On April 3, we attended a tasting at Chateau La Gaffeliere that included all 2007 wines that Stèphane is responsible for making – about 70 different properties! Stèphane has told us time and time again, that he likes to adapt the winemaking to express the terroir of any one particular vineyard. His philosophy is based upon a profound respect of nature and the singular identity of each wine that he crafts. He works with the vineyard’s ecosystem, looking to plant trees, bushes, or cover crops that will attract the insects that will be beneficial to vine growing with a minimum of pesticides. The ultimate goal is to achieve a natural balance without the human and/or chemical intervention. Stèphane says “When faced by the terroir, the more discrete a man’s work, the better the wine.”

Needless to say, the most impressive wines of 2007, tasted as a group in one setting, were the wines of Stèphane Derenoncourt. I almost thought we tasted a different vintage! Unlike so many other 07s we had previously tasted, many of Stèphane’s wines were complete – seamless tannins, less ‘manipulated’ and simply delicious fruit. Obviously, these aren’t first growths but they are very inexpensive – for the value that they deliver, they are very impressive. Some of the most impressive were: Pavie Macquin, Bellevue, Tertre Daugay, La Gaffeliere, Lucia, Domaine de l’A, Villemaurine, La Bienfaisance, des Fougeres La Folie, Beausejour, and Beausejour 1901.

In a difficult year like 2007, much comes down to the vineyard management and winemaking and it is years like this that a winemaking guru like Stèphane Derenoncourt and his wines really shine.

Our recommended buying strategy for the 2007 Campaign:

  • Seek out the whites of Pessac and Sauternes – these are great
  • Keep ‘collectible’ buys to a focused group of wines – no reason to buy broadly
  • Try the $10-$30 category of reds for early drinkers – great values here, but you can wait to buy these once they land in the US.
  • Think about value and why you’re buying the wines – if the wine seems too expensive, move on. There is no reason you should pay more just because the dollar is weak and the prices ex-Chateau are higher.

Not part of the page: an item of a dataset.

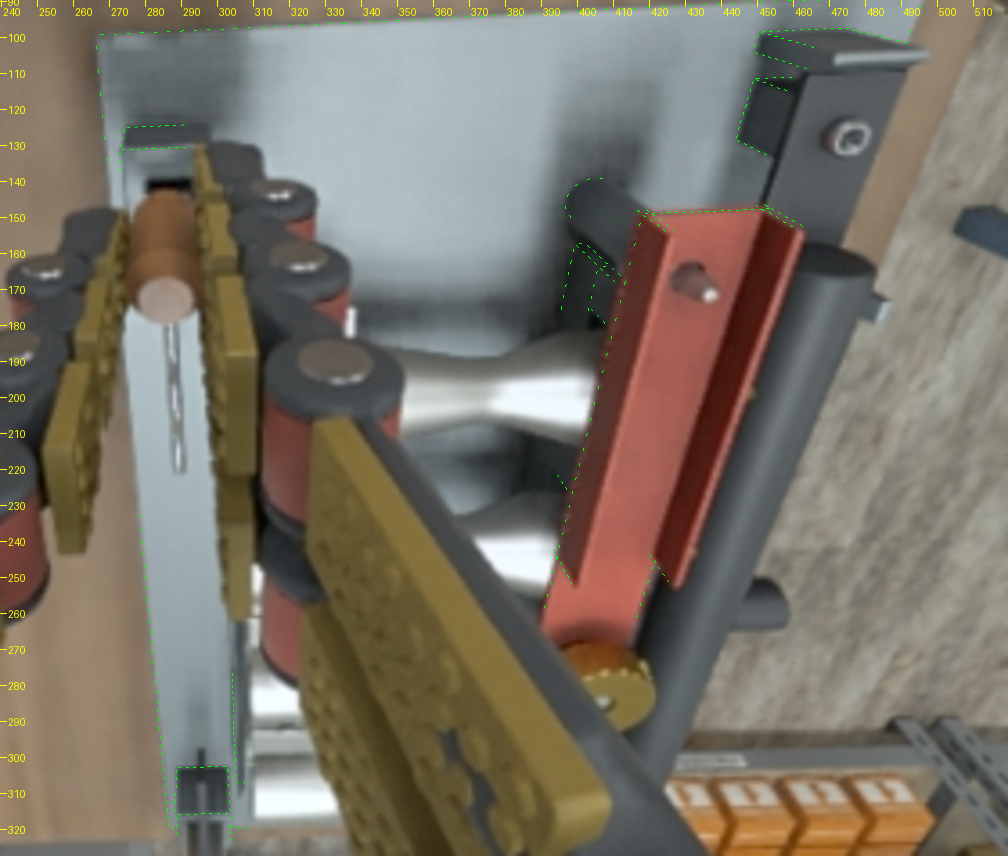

Plenty of older stock in the marketplace that are great drinkers now (1999, 2001, 2002, 2004).
  • In general, if you’re debating between 06 and 07, go with 06.
  • If you can afford to pay a bit more, absolutely buy 05s – they are simply great – night and day compared to the 07s or any other vintage for that matter, without a doubt.
  • Keep in mind that Bordeaux (in general) remains one of the best values in the world of fine wine – especially under $30 but even up to $100.
  • The appellations of Pomerol, Pessac, Sauternes, and parts of St Emilion and St Julien excelled for the vintage
  • Many red wines, especially from Margaux, had very nice aromatics, but lacked stuffing and finish
  • Stay away from the wineries that have a history of pushing the limits and over extracting, as the fruit simply was not ripe enough in 07. Instead these wines turned out austere and hollow.
  • Don’t shy away from the vintage as a whole – many of these wines will be early drinkers while you wait for the 05s to mature. That said, stick to the value wines under $30. No reason to spend more than you have to.